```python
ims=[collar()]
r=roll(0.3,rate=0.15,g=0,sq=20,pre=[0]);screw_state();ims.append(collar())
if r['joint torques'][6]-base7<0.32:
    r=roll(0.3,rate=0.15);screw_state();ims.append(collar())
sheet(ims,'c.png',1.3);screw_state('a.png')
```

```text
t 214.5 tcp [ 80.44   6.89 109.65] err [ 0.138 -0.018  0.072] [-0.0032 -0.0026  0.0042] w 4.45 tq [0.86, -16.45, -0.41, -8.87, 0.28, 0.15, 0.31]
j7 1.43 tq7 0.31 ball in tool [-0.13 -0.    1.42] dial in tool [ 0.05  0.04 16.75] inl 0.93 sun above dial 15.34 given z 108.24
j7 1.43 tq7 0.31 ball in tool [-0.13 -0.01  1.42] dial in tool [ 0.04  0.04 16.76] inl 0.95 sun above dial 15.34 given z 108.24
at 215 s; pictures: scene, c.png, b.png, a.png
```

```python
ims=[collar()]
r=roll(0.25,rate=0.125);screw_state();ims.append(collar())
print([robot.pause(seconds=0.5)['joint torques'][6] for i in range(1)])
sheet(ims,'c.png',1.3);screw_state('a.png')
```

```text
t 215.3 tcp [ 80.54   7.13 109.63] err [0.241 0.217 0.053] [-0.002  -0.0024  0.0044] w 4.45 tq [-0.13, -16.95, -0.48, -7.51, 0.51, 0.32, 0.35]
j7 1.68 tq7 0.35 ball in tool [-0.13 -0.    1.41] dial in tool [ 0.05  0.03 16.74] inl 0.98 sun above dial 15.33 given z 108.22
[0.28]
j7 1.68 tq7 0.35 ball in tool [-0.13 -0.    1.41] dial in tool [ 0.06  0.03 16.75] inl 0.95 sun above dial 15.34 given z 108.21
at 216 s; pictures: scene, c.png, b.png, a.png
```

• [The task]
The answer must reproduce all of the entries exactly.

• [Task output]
```python
ims=[collar()]
r=roll(0.3,rate=0.15,g=0,sq=20,pre=[0]);screw_state();ims.append(collar())
if r['joint torques'][6]-base7<0.32:
    r=roll(0.3,rate=0.15);screw_state();ims.append(collar())
sheet(ims,'c.png',1.3);screw_state('a.png')
```

```text
t 214.5 tcp [ 80.44   6.89 109.65] err [ 0.138 -0.018  0.072] [-0.0032 -0.0026  0.0042] w 4.45 tq [0.86, -16.45, -0.41, -8.87, 0.28, 0.15, 0.31]
j7 1.43 tq7 0.31 ball in tool [-0.13 -0.    1.42] dial in tool [ 0.05  0.04 16.75] inl 0.93 sun above dial 15.34 given z 108.24
j7 1.43 tq7 0.31 ball in tool [-0.13 -0.01  1.42] dial in tool [ 0.04  0.04 16.76] inl 0.95 sun above dial 15.34 given z 108.24
at 215 s; pictures: scene, c.png, b.png, a.png
```

```python
ims=[collar()]
r=roll(0.25,rate=0.125);screw_state();ims.append(collar())
print([robot.pause(seconds=0.5)['joint torques'][6] for i in range(1)])
sheet(ims,'c.png',1.3);screw_state('a.png')
```

```text
t 215.3 tcp [ 80.54   7.13 109.63] err [0.241 0.217 0.053] [-0.002  -0.0024  0.0044] w 4.45 tq [-0.13, -16.95, -0.48, -7.51, 0.51, 0.32, 0.35]
j7 1.68 tq7 0.35 ball in tool [-0.13 -0.    1.41] dial in tool [ 0.05  0.03 16.74] inl 0.98 sun above dial 15.33 given z 108.22
[0.28]
j7 1.68 tq7 0.35 ball in tool [-0.13 -0.    1.41] dial in tool [ 0.06  0.03 16.75] inl 0.95 sun above dial 15.34 given z 108.21
at 216 s; pictures: scene, c.png, b.png, a.png
```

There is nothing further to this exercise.